Lola distributes two types of AI context packages: Agent Skills and AI Context Modules.

Agent Skill

An Agent Skill is a standalone context file following the AgentSkills.io standard. It is the fundamental unit of AI context - a markdown file (SKILL.md) with optional supporting assets that can be loaded by an agent on demand for In-Context Learning (ICL).

Agent Skills come in two forms:

Standalone — a single focused skill:

my-skill/
  SKILL.md              # Required: skill definition
  scripts/              # Optional: executable scripts
  reference/            # Optional: documentation
  assets/               # Optional: other supporting files

Skill Pack — multiple related skills grouped together:

my-skills/
  skills/
    skill-a/
      SKILL.md
    skill-b/
      SKILL.md

A skill injects context into the LLM's runtime memory, guiding it to return more precise results. It translates your workflows and knowledge into transferable instructions an agent can execute.

AI Context Module

An AI Context Module is a superset of a skill. It wraps one or more skills inside a module/ directory alongside additional assets:

my-project/
  module/                   # AI Module Directory
    AGENTS.md               # AI Main Spec
    commands/               # Assistant Commands
    mcps.json               # MCP Settings
    my-skill-A/             # Skill following agentskills.io
      SKILL.md
      scripts/
      reference/
      assets/
    my-skill-N/             # Another Skill
      SKILL.md
      scripts/
      reference/
      assets/

SKILLs are not everything. We also need MCP settings, agent personas, system prompts, commands, or custom bootstrap dependencies. The AI Context Module solves this by packaging an entire AI context - multiple skills plus all the supporting configuration - into a single distributable unit.
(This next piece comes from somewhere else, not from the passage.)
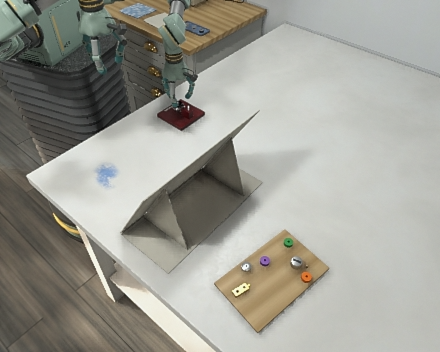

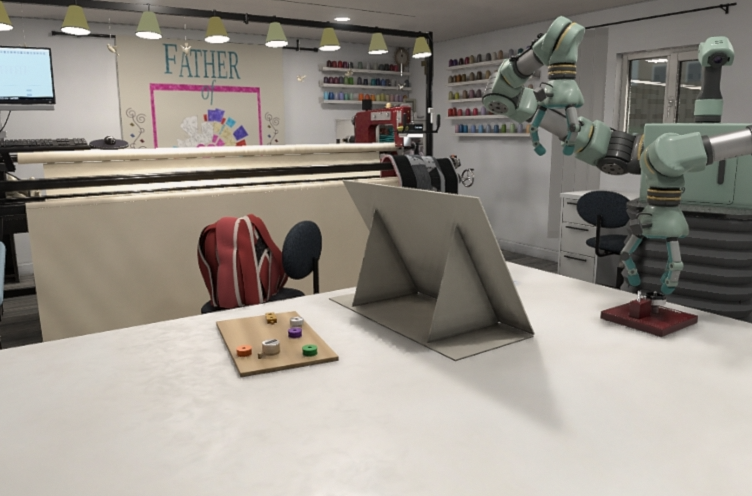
AI Context Modules also solve the problem where a developer wants to integrate their codebase with AI context. A module can live inside a project, allowing skills to reference scripts, functions, or assets from the codebase itself. This is useful when you want to mix your codebase with agent knowledge - inheriting bootstrap scripts or utility functions into skills and commands. In this way, AI Context Modules extend skills to provide AI knowledge at a broader project level.

When to Use Each

Agent Skill AI Context Module
Use case Single focused capability (standalone or skill pack) Complete agent context
Contents SKILL.md + optional assets; or skills/ directory with multiple skills Multiple skills + AGENTS.md + commands + MCP
Standard AgentSkills.io Lola extension of the standard
Example A code review skill, or a pack of review + lint + test skills A full DevSecOps module with review, security, and compliance skills
Init Manual or future lola skill init lola mod init

See Installing Modules for more details.

AI as Code

The vision behind AI Context Modules is AI as Code: agent settings, MCP configurations, skills, and context dependencies - all managed as code, versioned, and distributable as packages. With Lola, your entire AI agent context tree can be deployed and shared across teams and tools.